Кроме того, в графических листах появлялась еще одна возможность оригинальной работы над композицией, столь увлекавшей его постоянно.
В 1618 году Рубенс заканчивает создание алтарных картин для церкви св. Карла Борромея в Антверпене, которая принадлежала ордену иезуитов. Для нее же в 1620 году он выполняет тридцать девять эскизов для плафонных композиций с изображениями католических святых и персонажей библейской и евангельской легенд. Пожар 1718 года уничтожил все картины, и о новаторском характере росписей, поражавших современников, можно судить лишь по сохранившимся эскизам. Данные в очень резких ракурсах, фигуры были представлены в необычайном воодушевлении, с риторическими жестами, обращенными к небу глазами. Патетический настрой образов был тесно соединен с его усиленной материально-телесной интерпретацией. Эта борьба плоти и духа, дуализм решения художественного образа, станет одним из основополагающих принципов искусства европейского барокко и является характерным приемом для решения религиозного образа у Рубенса.
Крупнейшим событием 20-х годов было получение заказа от французской королевы-матери Марии Медичи на украшение двух галерей Люксембургского дворца в Париже сериями монументальных картин. Циклы должны были быть посвящены жизни Генриха IV и самой Марии Медичи. Из соображений учтивости и политики первым Рубенс был обязан сделать цикл из жизни королевы. Второй цикл, долженствовавший быть блистательным апофеозом военной и политической деятельности выдающегося короля Франции, — работа, о которой Рубенс мечтал как о даре судьбы и для которой он сделал несколько эскизов и даже начал композиции, — так и остался неосуществленным по соображениям все той же политики, в связи с бегством королевы из Франции и т. д.

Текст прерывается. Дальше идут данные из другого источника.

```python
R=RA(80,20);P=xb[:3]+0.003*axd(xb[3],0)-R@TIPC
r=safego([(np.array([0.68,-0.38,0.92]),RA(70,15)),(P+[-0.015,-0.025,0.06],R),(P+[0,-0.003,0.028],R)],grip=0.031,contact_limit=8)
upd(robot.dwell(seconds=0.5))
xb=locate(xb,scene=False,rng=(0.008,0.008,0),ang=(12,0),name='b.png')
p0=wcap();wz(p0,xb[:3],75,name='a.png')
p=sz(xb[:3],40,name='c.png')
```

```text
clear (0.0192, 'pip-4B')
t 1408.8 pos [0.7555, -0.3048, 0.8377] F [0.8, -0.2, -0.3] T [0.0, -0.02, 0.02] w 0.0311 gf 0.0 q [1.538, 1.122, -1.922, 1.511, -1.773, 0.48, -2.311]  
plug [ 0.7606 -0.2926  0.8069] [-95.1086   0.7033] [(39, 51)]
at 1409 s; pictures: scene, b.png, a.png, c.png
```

Цикл «Жизнь Марии Медичи» по исторической значимости и глубине идей не знает себе равных в монументальной исторической живописи XVII века. Нелепым заблуждением следует считать мнение, что он создан ради прославления пустой, тщеславной королевы. Грандиозный ансамбль был явно призван сыграть и сыграл важную в общественной жизни роль, вобрав в себя многие важнейшие политические идеи, чрезвычайно существенные для государственного развитая Франции. Содержание его было предметом продолжительного обсуждения таких умов, как Ришелье, аббат до Сент-Амбруаз, Клод Пейреск, наконец, сам Рубенс, и, вероятно, в этом деле были еще советники, имена которых остались скрыты завесой истории. Заключив договор 22 февраля 1622 года в Париже с Марией Медичи, Рубенс получал из Франции на протяжении нескольких месяцев разработанные сюжеты будущих произведений. Один из таких «мемуар» был опубликован в последние годы Жаком Тюилье и представляет собой любопытный документ, в качестве программы предложенный художнику. Он называется «Описание картин галереи во дворце королевы-матери» и относится примерно к августу 1622 года.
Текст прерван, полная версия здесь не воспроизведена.